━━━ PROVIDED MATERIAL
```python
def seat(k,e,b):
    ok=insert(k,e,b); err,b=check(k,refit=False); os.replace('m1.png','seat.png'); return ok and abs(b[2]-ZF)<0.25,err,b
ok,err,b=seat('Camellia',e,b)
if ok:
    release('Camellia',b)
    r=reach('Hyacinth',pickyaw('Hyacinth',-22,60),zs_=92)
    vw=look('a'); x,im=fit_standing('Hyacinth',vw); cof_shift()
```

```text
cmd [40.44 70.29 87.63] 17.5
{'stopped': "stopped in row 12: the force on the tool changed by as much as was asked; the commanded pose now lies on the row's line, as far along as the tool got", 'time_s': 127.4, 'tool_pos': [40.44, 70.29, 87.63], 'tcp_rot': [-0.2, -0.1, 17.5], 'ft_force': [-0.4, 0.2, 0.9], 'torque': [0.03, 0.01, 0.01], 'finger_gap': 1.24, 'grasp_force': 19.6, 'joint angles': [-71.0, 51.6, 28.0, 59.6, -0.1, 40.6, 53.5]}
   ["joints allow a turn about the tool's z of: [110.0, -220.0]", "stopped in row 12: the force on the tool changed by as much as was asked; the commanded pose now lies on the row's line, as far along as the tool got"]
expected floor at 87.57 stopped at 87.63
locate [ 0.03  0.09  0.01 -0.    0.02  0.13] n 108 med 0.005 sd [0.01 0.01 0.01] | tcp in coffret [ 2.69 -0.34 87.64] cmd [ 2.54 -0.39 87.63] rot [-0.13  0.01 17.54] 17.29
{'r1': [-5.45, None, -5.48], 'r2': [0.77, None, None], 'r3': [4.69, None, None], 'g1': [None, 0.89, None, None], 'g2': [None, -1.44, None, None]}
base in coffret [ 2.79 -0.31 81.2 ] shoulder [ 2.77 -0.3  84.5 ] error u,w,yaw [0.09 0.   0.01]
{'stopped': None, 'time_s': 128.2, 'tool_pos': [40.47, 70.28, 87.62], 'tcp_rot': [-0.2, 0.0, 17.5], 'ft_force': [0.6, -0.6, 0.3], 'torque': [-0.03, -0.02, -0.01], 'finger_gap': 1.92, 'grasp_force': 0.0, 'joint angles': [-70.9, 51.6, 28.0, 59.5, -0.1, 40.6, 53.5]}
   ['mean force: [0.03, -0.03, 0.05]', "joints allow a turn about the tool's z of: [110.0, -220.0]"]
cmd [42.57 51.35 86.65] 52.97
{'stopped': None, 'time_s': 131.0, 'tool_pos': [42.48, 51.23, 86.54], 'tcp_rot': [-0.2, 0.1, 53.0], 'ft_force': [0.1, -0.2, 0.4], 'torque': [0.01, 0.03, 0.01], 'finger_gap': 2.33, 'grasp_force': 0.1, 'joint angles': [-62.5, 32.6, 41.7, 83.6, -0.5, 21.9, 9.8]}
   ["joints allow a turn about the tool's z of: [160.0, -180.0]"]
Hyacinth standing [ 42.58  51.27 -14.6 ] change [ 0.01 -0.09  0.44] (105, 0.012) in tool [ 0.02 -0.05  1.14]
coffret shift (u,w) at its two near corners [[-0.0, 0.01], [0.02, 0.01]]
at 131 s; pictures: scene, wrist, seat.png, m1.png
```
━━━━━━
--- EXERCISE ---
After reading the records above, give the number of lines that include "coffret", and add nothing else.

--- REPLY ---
3